Neck Pain That Triggers Headaches
Pain at the back of the neck frequently travels upward. A cervicogenic headache starts in the cervical spine and radiates from the back of the head toward the forehead or behind one eye. Unlike a migraine, which can shift sides, this type of headache tends to lock onto one side and gets noticeably worse when you press on the neck muscles or move your head into certain positions.
The mechanism involves nerve pathways in the upper cervical spine that overlap with the nerve system responsible for head and face sensation. When structures in the upper neck are irritated, the brain can misread the signals as head pain. Some people with cervicogenic headaches also experience mild nausea or light sensitivity, which makes it easy to confuse with a migraine. The key difference is that the headache improves when the neck problem is treated directly.
Simple Exercises That Help
Gentle, frequent movement is one of the most effective strategies for posterior neck pain. The goal isn’t to push through pain but to restore range of motion and reduce stiffness. Start with 2 to 3 repetitions of each movement, spread throughout the day (for example, once every hour), and gradually work up to about 10 repetitions as comfort allows.
- Head turns: Facing forward, slowly rotate your head to one side until you feel a stretch on the opposite side.
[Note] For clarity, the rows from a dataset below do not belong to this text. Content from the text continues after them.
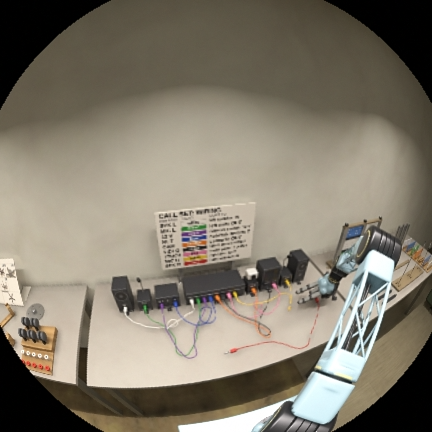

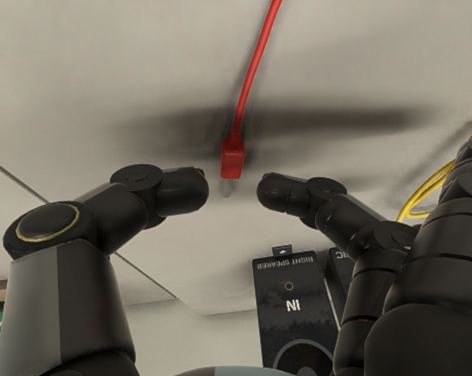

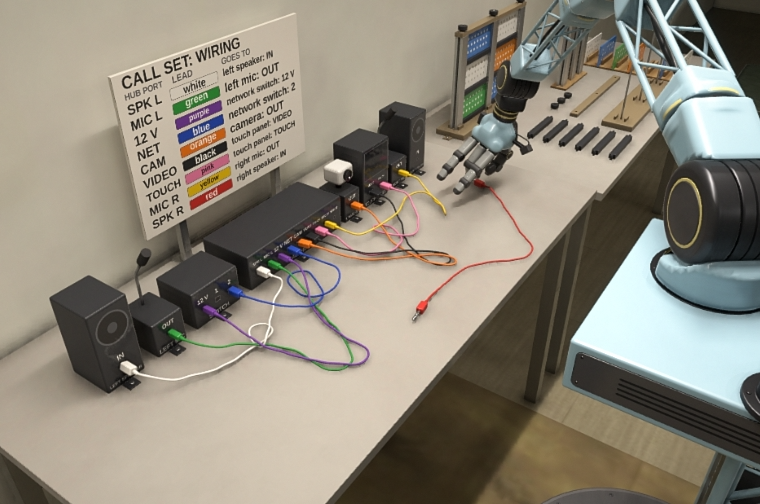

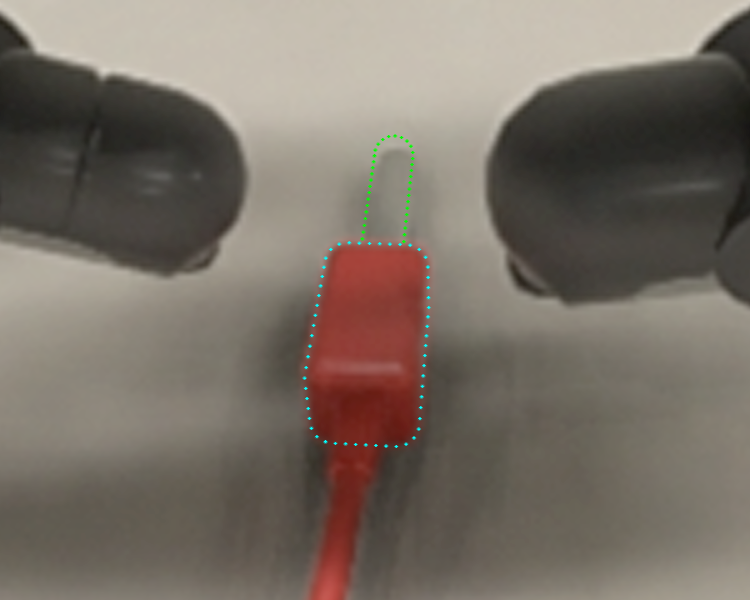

Hold for 2 seconds, return to center, and repeat on the other side. One full cycle counts as one repetition.
- Side tilts: Tilt your ear toward one shoulder until you feel a gentle stretch on the opposite side. Hold for 2 seconds and return. Repeat on the other side.
- Chin tucks: Facing forward, draw your chin straight back as if making a double chin. This strengthens the deep flexor muscles at the front of your neck, which counterbalance the overworked muscles at the back.
- Wide shoulder stretch: Hold your arms at right angles in front of you with palms facing up. Keeping your upper arms still, rotate your forearms outward until they point to either side. Hold for a few seconds and return. This opens the chest and relieves tension that pulls the head forward.
When Neck Pain Needs Urgent Attention
Most posterior neck pain is not dangerous, but a few patterns warrant prompt medical evaluation. Take it seriously if your neck pain comes with any of the following: changes in bladder or bowel control, reduced balance or difficulty walking, progressive weakness or clumsiness in your hands (dropping things, struggling with buttons), altered sensation around the groin or genitals, or a severe headache combined with fever and feeling generally unwell.
These symptoms can indicate pressure on the spinal cord itself, a condition called cervical myelopathy, or in the case of fever with neck stiffness, a possible infection. Neck pain that develops alongside an existing condition like rheumatoid arthritis or a history of cancer also deserves a conversation with your doctor sooner rather than later.
Why Women Are Affected More Often
Neck pain is not equally distributed. Global data shows the age-adjusted prevalence rate for women is roughly 2,890 per 100,000 people, compared to about 2,000 per 100,000 for men. The reasons aren’t fully pinned down, but contributing factors include differences in muscle mass and neck circumference, hormonal influences on pain sensitivity, and higher rates of certain repetitive work postures. If you’re a woman dealing with persistent neck pain, this isn’t unusual, and the same management strategies apply.